This week in disgusting things that giant corporate chain stores somehow get away with:
- Walmart may ditch it's plans to expand its mega-stores to the DC area, because Washington lawmakers might actually require them to pay their workers a "living wage."
- Meanwhile, Target felt the need to give their managers a few "multi-cultural tips" on how to work with Latino employees. Apparently Spanish-speakers don't exclusively listen to salsa music and eat tacos. And get this: they don't even wear sombreros to work! Could you remind us how to say "Go to Hell" in Spanish?
This moving PSA serves as an important reminder of the millions of lives that are touched by the work of Planned Parenthood every year.

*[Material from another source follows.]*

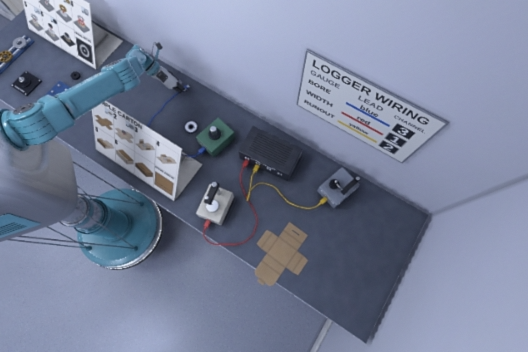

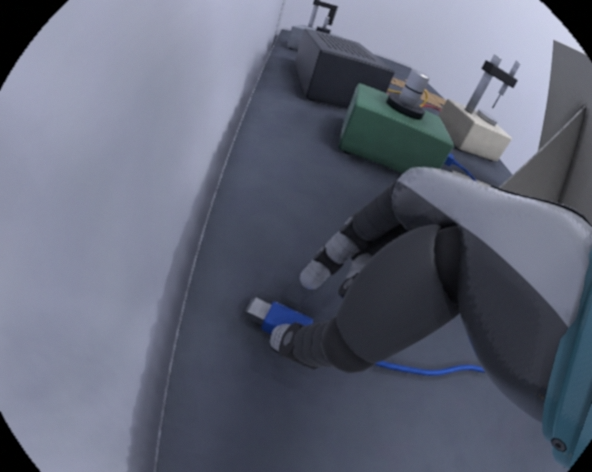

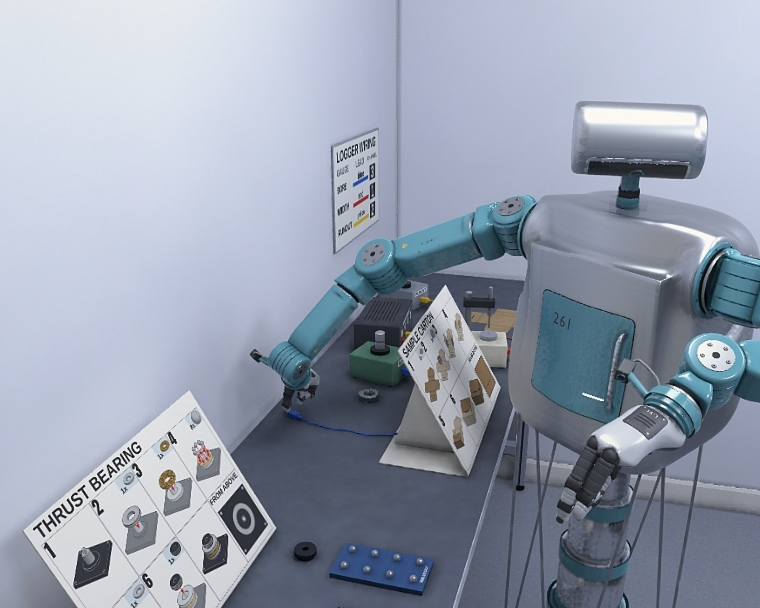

The Antarctic's Pine Island Glacier (fondly known as the PIG) just cracked off a piece of iceberg 8-times the size of Manhattan. They say the real issue is sea-level rise, but that won't convince us to take a cruise in the area any time soon.
My cavekid could draw that! A group of archeologists claims to have discovered 5,000 year-old writing resembling modern Chinese figures etched onto ancient broken axes in China.
Sen. Chris Murphy has kindly asked shooting goods manufacturer Zombie Industries to discontinue its "Gun Control Lobbyist" practice target, confirming our belief that target manufacturers are some of the most sickminded people on earth.
Even Miss USA 2012 uses Tinder! She told NYMag.com's The Cut, "Even pageant-title-holders get lonely." Aw!
We wish we were cool enough to have scored an invite to dance with Jay-Z for his new "docu-music video" Picasso Baby, but at least this nice lady got her turn!